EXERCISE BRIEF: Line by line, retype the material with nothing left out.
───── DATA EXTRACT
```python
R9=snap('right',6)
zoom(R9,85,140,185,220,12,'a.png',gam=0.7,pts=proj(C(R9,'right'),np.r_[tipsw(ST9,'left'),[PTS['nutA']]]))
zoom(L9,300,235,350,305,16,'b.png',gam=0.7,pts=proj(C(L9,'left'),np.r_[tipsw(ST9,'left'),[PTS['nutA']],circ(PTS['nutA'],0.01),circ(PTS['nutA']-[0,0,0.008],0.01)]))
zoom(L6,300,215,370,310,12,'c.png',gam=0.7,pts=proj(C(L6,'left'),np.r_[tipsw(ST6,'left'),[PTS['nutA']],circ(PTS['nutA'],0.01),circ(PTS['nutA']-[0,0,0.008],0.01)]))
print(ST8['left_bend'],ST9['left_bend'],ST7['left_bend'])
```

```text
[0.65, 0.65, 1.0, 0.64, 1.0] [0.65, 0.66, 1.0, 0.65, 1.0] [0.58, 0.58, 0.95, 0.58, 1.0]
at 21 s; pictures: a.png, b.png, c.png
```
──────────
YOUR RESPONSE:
```python
R9=snap('right',6)
zoom(R9,85,140,185,220,12,'a.png',gam=0.7,pts=proj(C(R9,'right'),np.r_[tipsw(ST9,'left'),[PTS['nutA']]]))
zoom(L9,300,235,350,305,16,'b.png',gam=0.7,pts=proj(C(L9,'left'),np.r_[tipsw(ST9,'left'),[PTS['nutA']],circ(PTS['nutA'],0.01),circ(PTS['nutA']-[0,0,0.008],0.01)]))
zoom(L6,300,215,370,310,12,'c.png',gam=0.7,pts=proj(C(L6,'left'),np.r_[tipsw(ST6,'left'),[PTS['nutA']],circ(PTS['nutA'],0.01),circ(PTS['nutA']-[0,0,0.008],0.01)]))
print(ST8['left_bend'],ST9['left_bend'],ST7['left_bend'])
```

```text
[0.65, 0.65, 1.0, 0.64, 1.0] [0.65, 0.66, 1.0, 0.65, 1.0] [0.58, 0.58, 0.95, 0.58, 1.0]
at 21 s; pictures: a.png, b.png, c.png
```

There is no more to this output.